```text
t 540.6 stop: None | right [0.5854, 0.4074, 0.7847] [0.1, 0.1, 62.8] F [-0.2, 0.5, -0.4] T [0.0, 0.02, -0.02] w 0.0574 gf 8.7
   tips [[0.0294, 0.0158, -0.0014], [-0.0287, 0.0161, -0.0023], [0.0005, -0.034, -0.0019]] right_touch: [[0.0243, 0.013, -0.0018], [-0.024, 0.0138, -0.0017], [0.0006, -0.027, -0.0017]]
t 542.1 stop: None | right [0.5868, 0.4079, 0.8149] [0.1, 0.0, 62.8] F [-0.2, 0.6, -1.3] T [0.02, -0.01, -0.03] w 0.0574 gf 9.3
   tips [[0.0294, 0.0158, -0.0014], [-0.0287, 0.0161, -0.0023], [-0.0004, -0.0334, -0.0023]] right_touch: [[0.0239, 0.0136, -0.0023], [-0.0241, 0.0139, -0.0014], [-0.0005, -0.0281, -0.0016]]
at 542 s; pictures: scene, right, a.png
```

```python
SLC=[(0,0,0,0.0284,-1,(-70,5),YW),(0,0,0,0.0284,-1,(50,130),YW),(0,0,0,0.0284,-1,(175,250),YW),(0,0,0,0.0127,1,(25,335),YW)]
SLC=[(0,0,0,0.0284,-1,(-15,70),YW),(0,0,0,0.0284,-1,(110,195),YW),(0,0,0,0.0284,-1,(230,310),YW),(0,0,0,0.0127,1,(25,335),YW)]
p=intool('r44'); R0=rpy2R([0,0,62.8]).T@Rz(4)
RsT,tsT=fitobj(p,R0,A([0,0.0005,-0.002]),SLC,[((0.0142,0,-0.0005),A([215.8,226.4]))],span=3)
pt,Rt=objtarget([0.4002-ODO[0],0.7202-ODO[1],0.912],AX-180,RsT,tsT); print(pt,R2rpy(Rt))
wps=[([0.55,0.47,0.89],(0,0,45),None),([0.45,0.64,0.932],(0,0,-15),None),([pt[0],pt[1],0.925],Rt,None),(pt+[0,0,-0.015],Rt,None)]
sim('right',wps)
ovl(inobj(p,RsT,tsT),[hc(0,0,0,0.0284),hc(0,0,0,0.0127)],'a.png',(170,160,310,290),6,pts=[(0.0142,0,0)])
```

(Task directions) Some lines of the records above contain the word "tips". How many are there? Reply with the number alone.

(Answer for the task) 2